General Secretary of the Socialist Party of Serbia
- In office 2 March 1996 – October 2000
- Preceded by: Milomir Minić
- Succeeded by: Zoran Anđelković

Personal details
- Born: 20 May 1958 Valjevo, PR Serbia, FPR Yugoslavia
- Died: 16 December 2024 (aged 66)
- Political party: League of Communists of Serbia (until 1990); Socialist Party of Serbia (1990–2000);
- Parents: Arsenije Gajević (father); Elvira Švikart (mother);
- Alma mater: University of Belgrade Faculty of Law

= Gorica Gajević =

Serbian lawyer and politician (1958–2024)
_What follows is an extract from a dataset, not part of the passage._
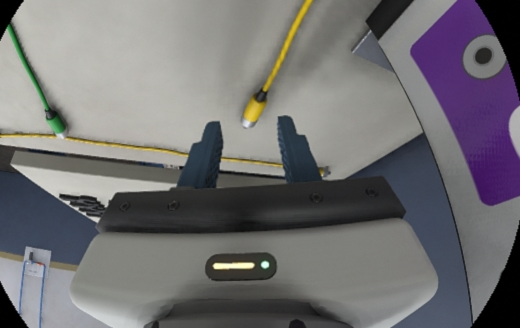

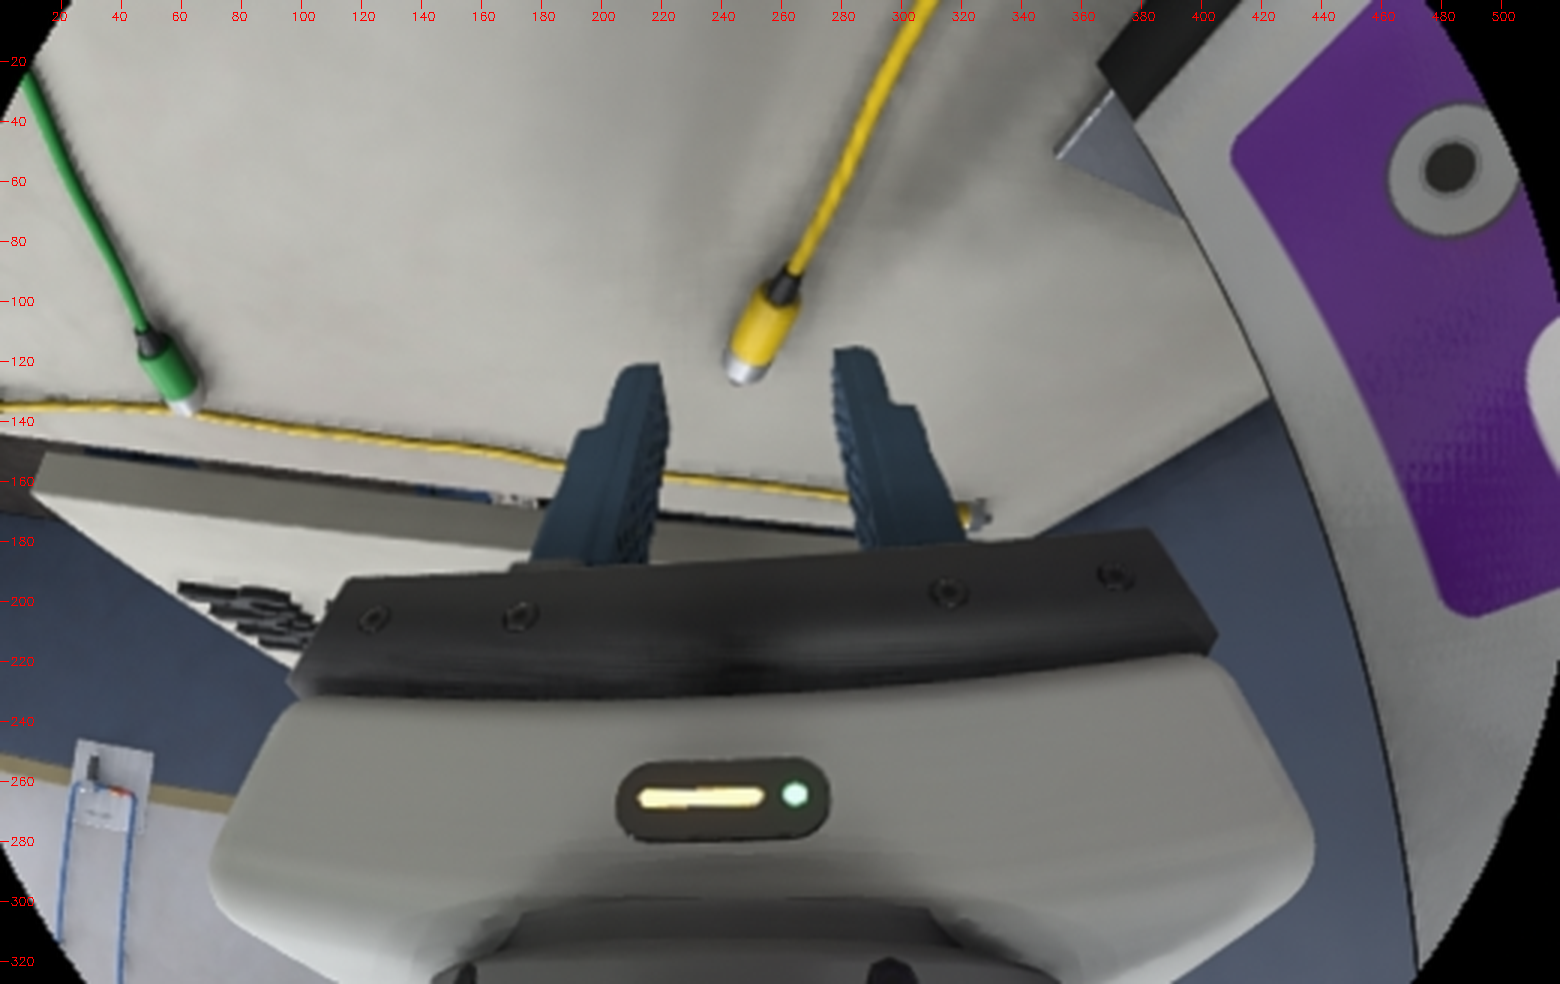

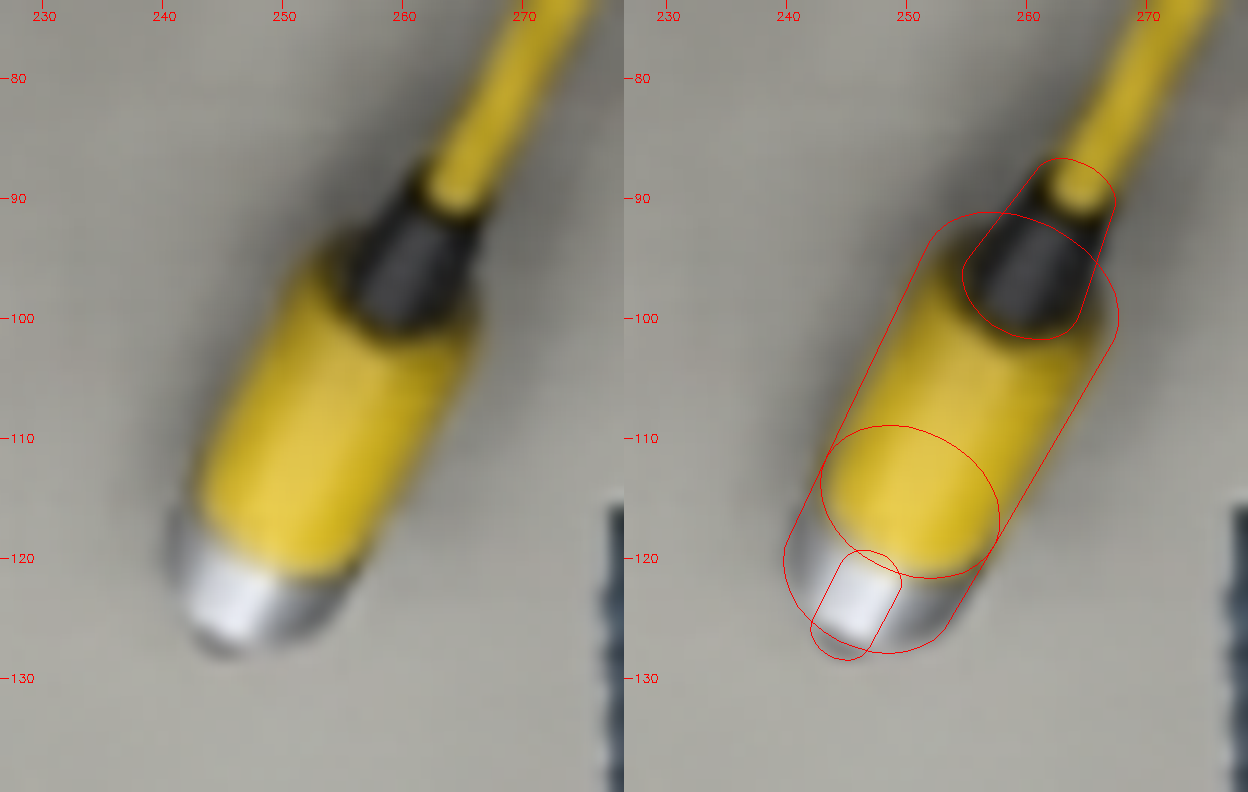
Gorica Gajević (Serbian Cyrillic: Горица Гајевић; 20 May 1958 – 16 December 2024) was a Serbian judge, lawyer, and politician.

== Background ==
Gajević was born in Valjevo, People's Republic of Serbia on 20 May 1958. Her father, Arsenije Gajević, was an agronomy engineer, and her mother, Elvira Švikart, was a Swiss housewife. When she was five, they moved to Raška, where she grew up and graduated from the secondary school "25 May" in 1977. In 1981, she graduated from the University of Belgrade Faculty of Law. From 1982 to 1983 she was a trainee judge and then an expert associate from 1983 to 1984.

Gajević died on 16 December 2024, at the age of 66.

== Career ==
In 1984, she was appointed a judge in the Municipal Court of Raška where she served until 1989.

She was an active member of the League of Communists of Yugoslavia. In 1989, she became the president of the Municipal Committee of the League of Communists of Serbia in Raška, which became the Socialist Party of Serbia (SPS) in 1990. She held this position until 1992.

From 1990 to 1993, she was an elected member of the Federal Chamber of Citizens (lower house). In 1995, after the resignation of Milorad Vučelić, she became the head of the SPS parliamentary team. At the third SPS congress, held on 2 March 1996, she succeeded Milomir Minić as General Secretary of the Socialist Party of Serbia. Shortly after, she was appointed vice-president of the Federal Chamber of the Republics (upper house).

In October 2000, after the overthrow of Slobodan Milošević, she was forced to resign from the General Secretary position.